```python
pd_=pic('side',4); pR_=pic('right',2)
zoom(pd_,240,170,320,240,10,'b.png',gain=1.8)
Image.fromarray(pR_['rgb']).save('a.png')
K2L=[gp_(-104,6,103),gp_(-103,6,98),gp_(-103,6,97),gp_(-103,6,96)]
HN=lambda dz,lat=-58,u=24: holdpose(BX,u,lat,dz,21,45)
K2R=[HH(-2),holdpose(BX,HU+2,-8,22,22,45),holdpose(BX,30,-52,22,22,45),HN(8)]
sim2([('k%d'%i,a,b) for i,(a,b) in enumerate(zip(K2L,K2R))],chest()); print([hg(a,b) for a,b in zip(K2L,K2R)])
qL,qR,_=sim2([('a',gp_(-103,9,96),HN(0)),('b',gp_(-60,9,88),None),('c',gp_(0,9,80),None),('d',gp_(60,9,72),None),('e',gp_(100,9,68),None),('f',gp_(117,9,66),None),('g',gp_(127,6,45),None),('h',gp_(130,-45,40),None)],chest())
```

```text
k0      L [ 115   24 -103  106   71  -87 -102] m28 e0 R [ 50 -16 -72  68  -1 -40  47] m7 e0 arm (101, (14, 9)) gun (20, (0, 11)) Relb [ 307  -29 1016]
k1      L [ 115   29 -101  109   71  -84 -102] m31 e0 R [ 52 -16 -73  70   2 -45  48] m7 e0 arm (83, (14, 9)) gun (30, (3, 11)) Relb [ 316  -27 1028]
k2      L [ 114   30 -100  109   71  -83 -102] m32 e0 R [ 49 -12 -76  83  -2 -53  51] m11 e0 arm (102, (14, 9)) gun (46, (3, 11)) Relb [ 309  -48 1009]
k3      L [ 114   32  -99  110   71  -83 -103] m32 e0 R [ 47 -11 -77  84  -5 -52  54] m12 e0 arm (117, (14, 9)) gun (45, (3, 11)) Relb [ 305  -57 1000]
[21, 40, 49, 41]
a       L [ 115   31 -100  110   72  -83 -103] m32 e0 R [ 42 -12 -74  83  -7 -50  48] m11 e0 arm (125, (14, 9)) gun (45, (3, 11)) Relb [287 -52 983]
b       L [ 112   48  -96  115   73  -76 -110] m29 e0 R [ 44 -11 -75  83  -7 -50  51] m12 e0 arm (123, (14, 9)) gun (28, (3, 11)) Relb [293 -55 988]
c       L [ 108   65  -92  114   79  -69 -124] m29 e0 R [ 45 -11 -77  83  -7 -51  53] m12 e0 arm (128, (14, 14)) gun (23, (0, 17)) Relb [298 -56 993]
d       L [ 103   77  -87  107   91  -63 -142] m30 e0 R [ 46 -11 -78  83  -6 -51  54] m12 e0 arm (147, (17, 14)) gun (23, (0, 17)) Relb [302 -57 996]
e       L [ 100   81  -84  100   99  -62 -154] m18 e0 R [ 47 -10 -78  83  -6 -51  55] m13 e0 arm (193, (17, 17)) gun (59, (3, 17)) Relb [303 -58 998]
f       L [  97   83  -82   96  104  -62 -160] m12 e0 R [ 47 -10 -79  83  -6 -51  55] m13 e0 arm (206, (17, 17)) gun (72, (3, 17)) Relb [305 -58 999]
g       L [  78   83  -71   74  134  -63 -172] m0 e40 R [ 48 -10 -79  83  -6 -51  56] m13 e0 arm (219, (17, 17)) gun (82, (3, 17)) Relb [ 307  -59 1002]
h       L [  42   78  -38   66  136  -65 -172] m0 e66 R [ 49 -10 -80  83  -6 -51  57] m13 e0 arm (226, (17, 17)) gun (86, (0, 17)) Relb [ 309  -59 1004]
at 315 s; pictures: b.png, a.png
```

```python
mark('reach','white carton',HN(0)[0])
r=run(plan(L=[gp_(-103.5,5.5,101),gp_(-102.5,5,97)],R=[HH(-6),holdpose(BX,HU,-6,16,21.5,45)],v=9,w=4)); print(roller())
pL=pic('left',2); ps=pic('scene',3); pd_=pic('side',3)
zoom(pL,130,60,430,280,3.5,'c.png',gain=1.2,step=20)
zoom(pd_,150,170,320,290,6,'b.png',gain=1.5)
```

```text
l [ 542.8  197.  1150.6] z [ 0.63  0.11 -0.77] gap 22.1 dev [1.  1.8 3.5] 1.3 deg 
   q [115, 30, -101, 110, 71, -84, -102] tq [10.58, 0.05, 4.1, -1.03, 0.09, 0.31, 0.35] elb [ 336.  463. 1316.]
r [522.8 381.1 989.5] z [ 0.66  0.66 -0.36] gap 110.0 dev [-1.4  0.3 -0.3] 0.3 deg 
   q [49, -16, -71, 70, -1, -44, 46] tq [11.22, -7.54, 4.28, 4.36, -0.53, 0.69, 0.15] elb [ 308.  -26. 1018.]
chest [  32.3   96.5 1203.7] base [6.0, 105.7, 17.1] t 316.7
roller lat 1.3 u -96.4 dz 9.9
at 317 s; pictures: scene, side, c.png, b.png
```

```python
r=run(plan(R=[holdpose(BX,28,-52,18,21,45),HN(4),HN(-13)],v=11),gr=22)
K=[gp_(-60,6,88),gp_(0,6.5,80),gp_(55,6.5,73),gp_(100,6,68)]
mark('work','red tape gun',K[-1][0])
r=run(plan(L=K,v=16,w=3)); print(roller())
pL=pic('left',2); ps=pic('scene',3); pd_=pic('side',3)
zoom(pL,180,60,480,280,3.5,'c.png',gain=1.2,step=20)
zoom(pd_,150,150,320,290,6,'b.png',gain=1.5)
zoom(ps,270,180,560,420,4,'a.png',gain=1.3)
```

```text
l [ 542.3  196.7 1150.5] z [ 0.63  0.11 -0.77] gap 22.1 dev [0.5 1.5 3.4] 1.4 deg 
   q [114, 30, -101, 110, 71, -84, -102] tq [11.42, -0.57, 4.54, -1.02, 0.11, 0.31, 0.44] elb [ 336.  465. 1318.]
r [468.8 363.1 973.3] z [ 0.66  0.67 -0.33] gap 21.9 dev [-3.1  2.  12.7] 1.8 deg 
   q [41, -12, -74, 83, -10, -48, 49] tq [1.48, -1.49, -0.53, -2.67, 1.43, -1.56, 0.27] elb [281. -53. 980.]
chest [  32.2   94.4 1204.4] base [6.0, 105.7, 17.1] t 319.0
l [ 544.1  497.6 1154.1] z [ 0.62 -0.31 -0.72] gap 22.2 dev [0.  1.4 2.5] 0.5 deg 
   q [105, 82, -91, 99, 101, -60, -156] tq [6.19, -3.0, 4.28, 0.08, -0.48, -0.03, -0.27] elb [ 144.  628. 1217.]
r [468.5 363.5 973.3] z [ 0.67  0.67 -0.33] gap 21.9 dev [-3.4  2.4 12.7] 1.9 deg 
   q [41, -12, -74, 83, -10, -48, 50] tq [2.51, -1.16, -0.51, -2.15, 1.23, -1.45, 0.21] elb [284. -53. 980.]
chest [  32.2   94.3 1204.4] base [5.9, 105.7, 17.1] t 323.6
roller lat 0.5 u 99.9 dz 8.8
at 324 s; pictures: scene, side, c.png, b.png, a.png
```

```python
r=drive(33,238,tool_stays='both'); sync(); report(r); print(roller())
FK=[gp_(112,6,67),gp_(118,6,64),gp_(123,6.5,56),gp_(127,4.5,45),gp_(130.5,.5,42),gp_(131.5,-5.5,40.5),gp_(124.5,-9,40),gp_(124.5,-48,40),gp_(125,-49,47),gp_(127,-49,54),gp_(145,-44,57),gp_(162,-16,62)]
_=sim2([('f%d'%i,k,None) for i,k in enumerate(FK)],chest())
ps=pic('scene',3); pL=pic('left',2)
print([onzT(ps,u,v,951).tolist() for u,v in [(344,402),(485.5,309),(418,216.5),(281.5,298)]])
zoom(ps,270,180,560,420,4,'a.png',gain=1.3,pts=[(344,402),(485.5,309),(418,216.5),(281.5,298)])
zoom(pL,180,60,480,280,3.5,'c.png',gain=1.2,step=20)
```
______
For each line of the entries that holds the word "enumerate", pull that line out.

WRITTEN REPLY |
sim2([('k%d'%i,a,b) for i,(a,b) in enumerate(zip(K2L,K2R))],chest()); print([hg(a,b) for a,b in zip(K2L,K2R)])
_=sim2([('f%d'%i,k,None) for i,k in enumerate(FK)],chest())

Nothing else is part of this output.